Deutschland: PMI Verarb. Gewerbe (Nov.), 9.55 Uhr
Euroraum: PMI Verarb. Gewerbe (Nov.), 10.00 Uhr
USA: ISM-Index Verarb. Gewerbe (Nov.), 16.00 Uhr

An den Rentenmärkten verlief das Geschehen gestern in ruhigen Bahnen. Nach einem mäßigen Auftakt gaben die Renditen langlaufender Bundesanleihen wieder nach, als die vorläufigen Preisdaten für den Euroraum gemeldet wurden. Diese waren schwächer als erwartet ausgefallen: Während die Gesamtinflationsrate im November immerhin von 1,4 auf 1,5% J/J anzog, verharrte die um die volatilen Nahrungsmittel- und Energiepreise bereinigte Kerninflation bei 0,9% J/J. In der Kerninflation machen sich jetzt die Preise für Touristikdienstleistungen dämpfend bemerkbar, nachdem sie im Frühjahr saisonbedingt (auch infolge des eingebrochenen Türkeitourismus) in den europäischen Ausweichdestinationen an-gezogen waren. Die EZB dürfte sich bestätigt sehen, das Ende ihres Anleihekaufprogramms offengelassen zu haben. In den USA sind die nominalen persönlichen Einkommen und Ausgaben im Oktober um +0,4% bzw. +0,3% M/M gestiegen, was im Rahmen der Erwartungen lag. In beide Aggregate ist seit Sommer wieder mehr Schwung gekommen, doch in realer Rechnung sieht es angesichts der zuletzt etwas beschleunigten Inflation etwas anders aus. Blickt man freilich auf die Jahresrate des Preisauftriebs, so ist diese doch noch einiges vom Ziel der Fed von 2% entfernt. So lag der von der Fed als Inflationsmaß bevorzugte Deflator der Konsumentenausgaben im Oktober bei +1,6% J/J, die „Kernrate“ unverändert bei +1,4% J/J. Bei herrschender Vollbeschäftigung wird die Fed Mitte Dezember aber die lang vorbereitete Leitzinsanhebung vollziehen.

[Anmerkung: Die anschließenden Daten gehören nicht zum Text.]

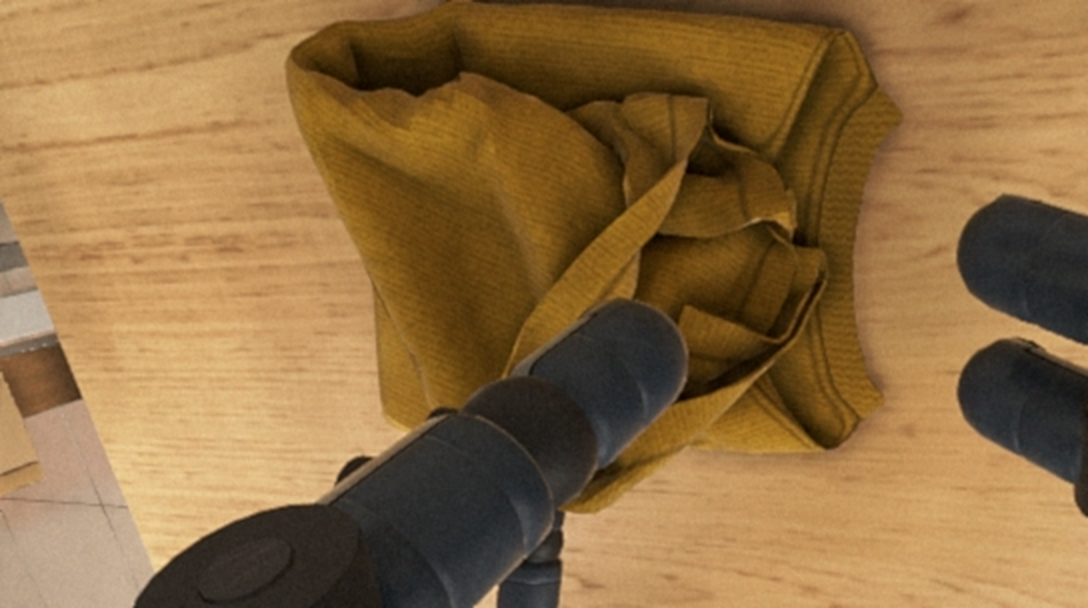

Doch zweifelt der Markt weiterhin an der Leitzinsprojektion der Fed, die drei weitere Schritte 2018 vorsieht und die wir auch als „Hauptvariante“ in unserer Prognose führen.

Aktien


Deutsche Börse, Handelsstatistik 11/17

Im asiatischen Handel hatten noch die brodelnde Nordkorea-Krise und schwache Technologiewerte für Abgabedruck gesorgt, in Europa war es dann der starke Euro, der die Indizes in der Verlustzone hielt. Während im deutschen Leitindex Dax 30 die Vorzugsaktien von VW (+0,8%) ihren guten Lauf fortsetzen konnten, litten die Anteile von Munich Re (-2,7%) am Indexende unter den seit Jahren schrumpfenden Gewinnen und der Feststellung von CIO Wenning, dass die alten Niveaus vorerst nicht wieder erreicht werden. Im MDax profitierten die Titel von Osram (+2,7%) von der Ankündigung einer Jubiläumsdividende und einer Hochstufung. Im EUROSTOXX 50 gab es mit Finanzdienstleistern (+0,7%) und Telekommunikation (+0,3%) lediglich zwei Branchen, die zulegen konnten. Stärker unter Druck standen dagegen die zyklischen Sektoren Grundstoffe (-1,0%) und Baustoffe (-0,9%). Stärkste Einzeltitel im Leitindex des Euroraums waren die Aktien von Ahold Delhaize (+3,1%). An der Wall Street hat sich der Aufwärtstrend wieder deutlich beschleunigt. Nachdem bereits zum Handelsauftakt die Marke von 24.000 Punkten geknackt werden konnte, stiegen die Kursgewinne im Tagesverlauf weiter an. Hier lieferten die Steuerpläne von Donald Trump die positiven Impulse, nachdem der republikanische Senator McCain seine Unterstützung dafür angekündigt hatte. Im Fokus standen die beiden Industrietitel Boeing und United Technologies (jeweils +2,8%), während der Wettbewerber General Electric (-1,0%) erneut Federn lassen musste. Der Industriesektor (+1,5%) gehörte dennoch neben Energie (+1,6%) zu den mit Abstand stärksten Branchen. Lediglich Real Estate (+0,1%) konnte kaum zulegen. Die asiatischen Börsen tendieren zum Wochenschluss uneinheitlich. Während die chinesischen Börsen sich leicht abwärts entwickeln, kann der japanische Nikkei 225 moderat zulegen.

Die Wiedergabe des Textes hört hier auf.